Coast GP to lead Australian doctors’ fight aganist war

Jessica Benton
A SURF COAST doctor is leading a call to abolish warfare around the world.
Long-serving Torquay GP Bill Williams was elected president of Australian Medical Association for Prevention of War last month.
The peak medical body represents doctors and other health professionals on peace and health issues.
Dr Williams said he hoped to use his position of power to advocate and educate the community on the human and economic costs of warfare.
He believed the association could have significant influence in pushing the case against war.
“We’ve played a central role over the past three decades in educating the public and other health professionals as well as advocating to governments on the health costs of war,” he said.
“The acute effects of war are human death and maims and the reality is that in the last few decades in most modern wars the main victims of warfare are civilians.

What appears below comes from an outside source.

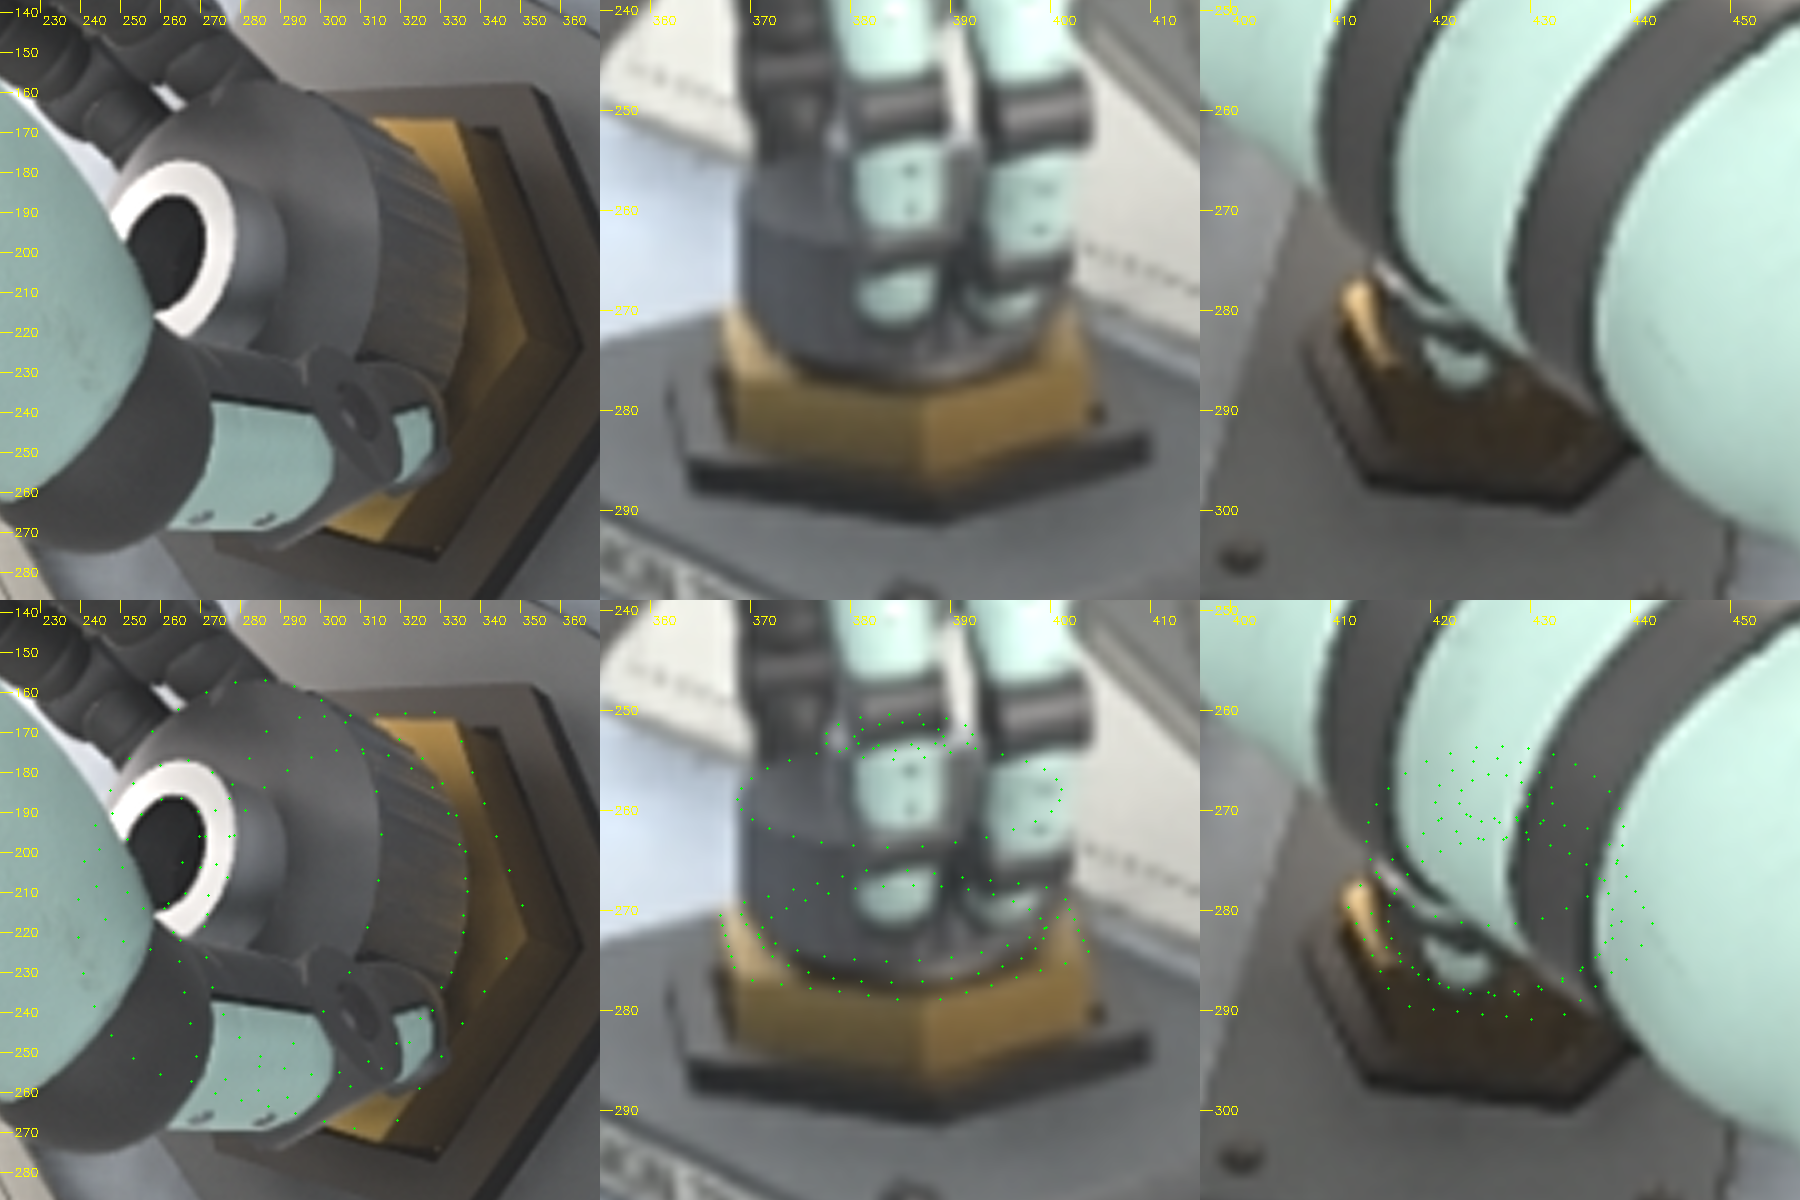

“Working to prevent and resolve conflict is an essential part of my job as a doctor. War not only kills and maims, it also costs big money: one sixth of the global military budget could pay for the basic living needs of the world’s poor and put the brakes on environmental degradation.
“By preventing war, we can prevent a lot of death and illness.”
Dr Williams used a nuclear bomb blast in Geelong as an example of the cost of war.
The human cost would be 100,000 deaths from the blast, fire and radiation. A further 100,000 would die in following decades from radiation-related illness.
“While the risk is very low, the impact could be devastating,” Dr Williams said.
“I’m not trying to scare people but rather raise the awareness of these possibilities.”
In the past Dr Williams has campaigned for the abolition of atomic weapons, highlighting in particular the associated health risks related to nuclear power and uranium mining.
Dr Williams was born and bred in Geelong. He has worked for many years in the region as a hospital doctor, a forensic medical officer and a GP.
He spent most of the 1990s working for remote Aboriginal health services in the Northern Territory before returning to practice at the Surf Coast Medical Clinic in Torquay 10 years ago.
The association was established about 30 years ago at the height of the Cold War.
Dr Williams said its major focus was still abolition of nuclear weapons.